Basquiat’s most iconic works today are big and busy. Dustheads (1982), one of Basquiat’s most ambitious pieces, is a seven-foot-tall canvas featuring two vibrantly colored, chaotic figures against a black background. The artist also did a group of collaborative works with Warhol, who some accused of leeching off an emerging talent to remain relevant. Among the most famous works from that series is the sculptural painting Ten Punching Bags, in which the titular bags bear an image of Jesus and are marked with the “Judge.”

Feelings of dread also underpin many of these works. In Riding with Death, painted in 1988, months before his overdose, a Black figure rides a skeleton. The background is brown and textured, free of symbols. The skeleton crawls on all fours. It faces the viewer, while the rider’s face is obscured by a fury of scribbles with the exception of a single eye. 

Warhol died in 1987, and friends said Basquiat took the loss hard; the older artist was among the few who found success in dissuading Basquiat from using drugs. Basquiat went to Hawaii to detox and returned to New York, claiming to be clean. He made plans to travel to the Ivory Coast, where Senoufo villagers were to impart on him a cure for heroin addiction. Ten days before his departure, Basquiat was found dead in an apartment he rented from Warhol’s estate. 

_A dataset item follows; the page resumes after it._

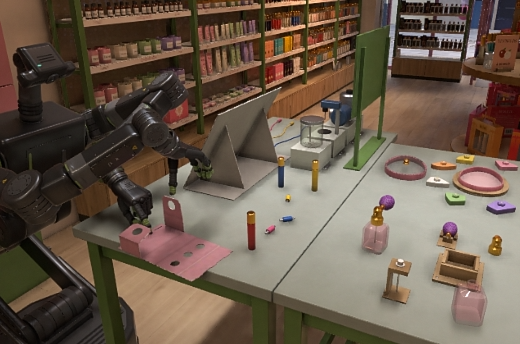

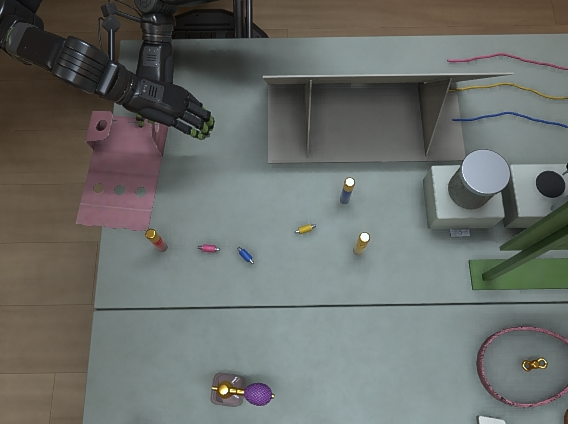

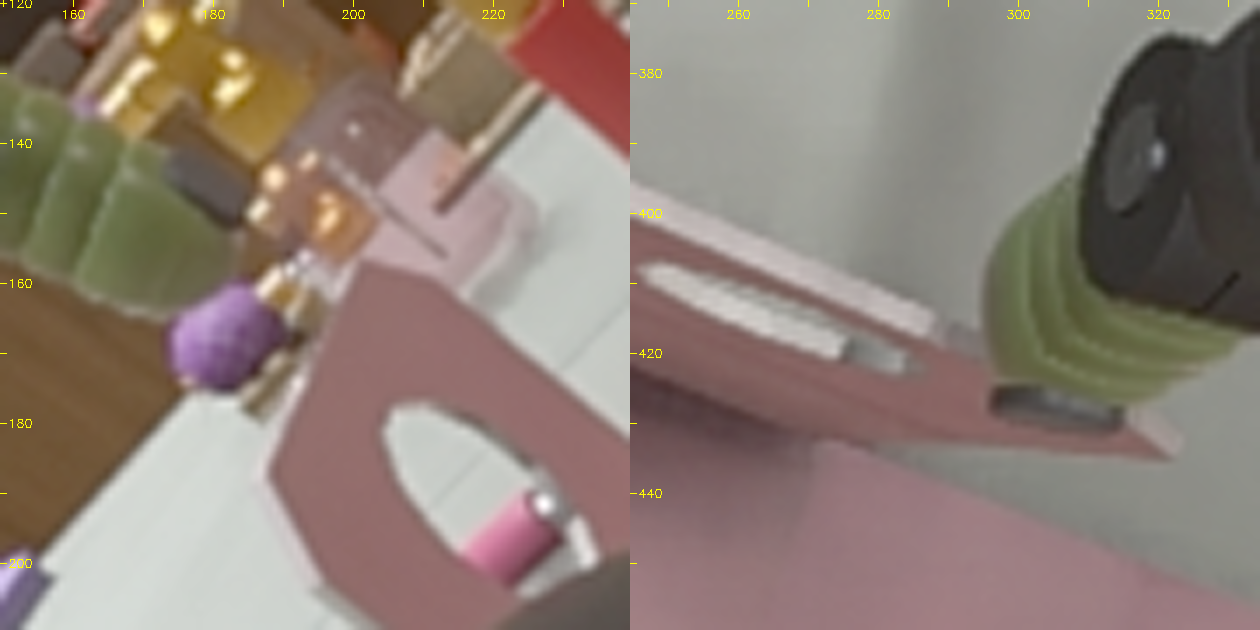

Around 300 people attended his funeral at Green-Wood Cemetery in Brooklyn. That August, Haring was commissioned by Vogue to write an obituary for his friend. Haring was aware that he’d likely die soon too, from AIDS-related causes. It was a fitting time to contemplate both of their legacies. “He truly created a lifetime of works in ten years,” Haring wrote. “Greedily, we wonder what else he might have created, what masterpieces we have been cheated out of by his death, but the fact is that he has created enough work to intrigue generations to come.”